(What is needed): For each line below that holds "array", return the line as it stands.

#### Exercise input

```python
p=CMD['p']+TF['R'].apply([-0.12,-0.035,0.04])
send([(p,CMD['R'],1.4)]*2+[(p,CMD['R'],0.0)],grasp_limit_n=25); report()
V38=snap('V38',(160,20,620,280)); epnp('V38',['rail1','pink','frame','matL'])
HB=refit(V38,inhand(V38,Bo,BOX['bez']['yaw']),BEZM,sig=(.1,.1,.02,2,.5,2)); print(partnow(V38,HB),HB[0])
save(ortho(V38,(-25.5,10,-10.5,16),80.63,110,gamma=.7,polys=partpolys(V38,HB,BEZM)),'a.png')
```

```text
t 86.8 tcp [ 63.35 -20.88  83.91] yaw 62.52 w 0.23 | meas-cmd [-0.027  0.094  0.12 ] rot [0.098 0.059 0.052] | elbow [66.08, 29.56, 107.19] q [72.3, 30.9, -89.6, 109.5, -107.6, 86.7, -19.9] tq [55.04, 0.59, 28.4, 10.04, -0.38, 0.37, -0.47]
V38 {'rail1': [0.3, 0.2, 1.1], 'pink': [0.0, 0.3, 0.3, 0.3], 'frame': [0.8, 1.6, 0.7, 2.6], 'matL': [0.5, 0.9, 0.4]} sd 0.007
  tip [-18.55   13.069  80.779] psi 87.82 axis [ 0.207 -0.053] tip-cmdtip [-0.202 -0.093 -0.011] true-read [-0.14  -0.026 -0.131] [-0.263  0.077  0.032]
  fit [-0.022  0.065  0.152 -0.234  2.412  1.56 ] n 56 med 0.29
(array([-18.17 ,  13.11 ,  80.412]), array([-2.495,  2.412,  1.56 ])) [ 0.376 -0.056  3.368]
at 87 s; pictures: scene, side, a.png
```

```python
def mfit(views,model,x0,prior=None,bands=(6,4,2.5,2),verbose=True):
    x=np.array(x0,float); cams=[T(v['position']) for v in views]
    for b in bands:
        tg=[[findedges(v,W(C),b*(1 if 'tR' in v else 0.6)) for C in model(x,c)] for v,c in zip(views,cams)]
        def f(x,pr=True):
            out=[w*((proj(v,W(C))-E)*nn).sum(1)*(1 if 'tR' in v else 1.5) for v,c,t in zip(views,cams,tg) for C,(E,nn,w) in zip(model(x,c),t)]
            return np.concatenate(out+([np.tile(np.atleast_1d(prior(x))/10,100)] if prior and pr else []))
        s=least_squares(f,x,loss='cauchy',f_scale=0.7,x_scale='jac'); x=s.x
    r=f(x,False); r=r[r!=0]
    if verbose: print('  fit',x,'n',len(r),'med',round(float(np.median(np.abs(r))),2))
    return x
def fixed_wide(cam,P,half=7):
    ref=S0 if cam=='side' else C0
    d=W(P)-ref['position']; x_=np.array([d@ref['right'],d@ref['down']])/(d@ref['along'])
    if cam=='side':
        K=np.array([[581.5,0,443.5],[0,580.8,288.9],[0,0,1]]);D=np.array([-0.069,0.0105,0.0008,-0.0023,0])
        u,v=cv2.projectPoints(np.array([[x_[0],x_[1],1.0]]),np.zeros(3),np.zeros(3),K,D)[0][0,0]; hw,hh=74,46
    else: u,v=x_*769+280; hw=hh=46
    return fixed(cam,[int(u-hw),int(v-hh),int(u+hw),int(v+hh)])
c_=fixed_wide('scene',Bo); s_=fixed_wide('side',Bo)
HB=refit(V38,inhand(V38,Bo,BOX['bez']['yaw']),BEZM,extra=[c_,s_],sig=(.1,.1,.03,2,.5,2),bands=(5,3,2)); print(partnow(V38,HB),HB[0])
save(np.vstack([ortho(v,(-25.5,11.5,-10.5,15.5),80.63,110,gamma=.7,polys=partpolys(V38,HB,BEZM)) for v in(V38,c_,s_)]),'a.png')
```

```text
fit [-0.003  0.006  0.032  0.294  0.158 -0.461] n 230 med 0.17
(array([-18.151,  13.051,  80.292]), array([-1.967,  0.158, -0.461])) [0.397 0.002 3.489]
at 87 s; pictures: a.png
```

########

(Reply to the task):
(array([-18.17 ,  13.11 ,  80.412]), array([-2.495,  2.412,  1.56 ])) [ 0.376 -0.056  3.368]
    x=np.array(x0,float); cams=[T(v['position']) for v in views]
    d=W(P)-ref['position']; x_=np.array([d@ref['right'],d@ref['down']])/(d@ref['along'])
        K=np.array([[581.5,0,443.5],[0,580.8,288.9],[0,0,1]]);D=np.array([-0.069,0.0105,0.0008,-0.0023,0])
        u,v=cv2.projectPoints(np.array([[x_[0],x_[1],1.0]]),np.zeros(3),np.zeros(3),K,D)[0][0,0]; hw,hh=74,46
(array([-18.151,  13.051,  80.292]), array([-1.967,  0.158, -0.461])) [0.397 0.002 3.489]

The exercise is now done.